Com 49 óbitos e 2.033 casos confirmados de Covid-19, Paraguaçu Paulista enfrenta a mesma superlotação dos hospitais das grandes cidades. Os únicos dez leitos de UTI para Covid estão ocupados há dias.
“Mas apenas dois pacientes são de Paraguaçu”, afirma Neto, sobre o fato de a cidade estar acostumada a dar assistência a quem é de fora.
O secretário de Paraguaçu Paulista diz também não entender a forma como Borá vem tratando o caso de Ferreira, uma vez que ele tinha uma vida naquela cidade. “Em algum momento, todos os municípios terão óbitos por essa doença.
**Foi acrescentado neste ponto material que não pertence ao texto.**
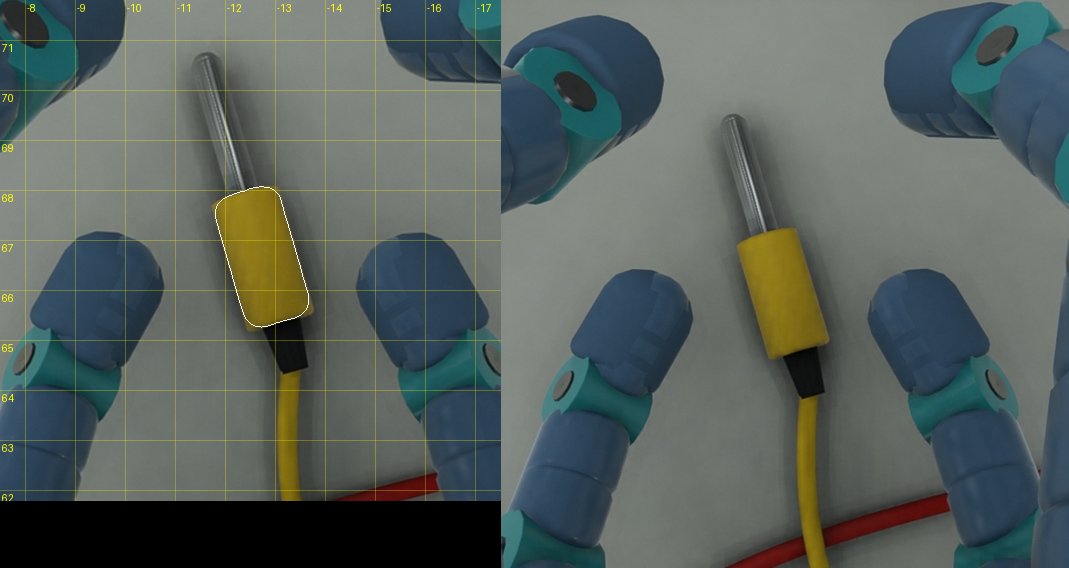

É inevitável”, conta.
Cilmara diz estar chateada com o que ela chama de “descarte de uma história” pelo fato de o pai ter construído a vida em Borá. “E mesmo assim cumprimos o desejo dele: papai foi enterrado em Borá”, diz, chorando, a filha.
“Ele sempre dizia que queria manter uma casa ali dentro de Borá e continuar sendo um eleitor de lá para continuar a usufruir dos serviços da cidade”, conta.
Passado um ano da pandemia, o coronavírus não provocou mortes nas cidades de Fernão, Lucianópolis, Mariápolis e Sagres —elas formam uma pequena população de 10.651 pessoas e somavam 407 casos de Covid-19 até esta sexta.
Apesar de Ferreira ter uma casa alugada em Borá, morava num sítio havia cinco anos na divisa entre as duas cidades, mas do lado de Paraguaçu Paulista, no bairro Campinho, de colonização italiana.
Nesta última quinta-feira (8), um advogado da prefeitura de Borá solicitou à família do aposentado um comprovante de endereço.
Sheila do Prado, que trabalha no setor administrativo do Departamento de Saúde de Borá, confirmou que o idoso era atendido com frequência na UBS local, mas o que vale no registro do óbito, diz ela, “é o endereço onde o paciente residia”.
A Secretaria Estadual de Saúde afirmou, por nota, que o óbito de Ferreira foi notificado por Paraguaçu Paulista, mas contabilizado em Borá, “uma vez que o paciente residia nesta última cidade, à qual está vinculado o seu cartão SUS”.
“O município de Borá entrou em contato com o Grupo de Vigilância Epidemiológica de Assis sobre o caso, e está em curso o processo de investigação pelas equipes técnicas e, se for necessário, ocorrerá atualização”, finaliza a nota.
José Silso Ferreira deixou a mulher, dois filhos, três netos e muitos amigos. Aldilei não suportou morar sozinha no sítio após a morte do marido e alugou uma casa próxima da filha, em Paraguaçu Paulista.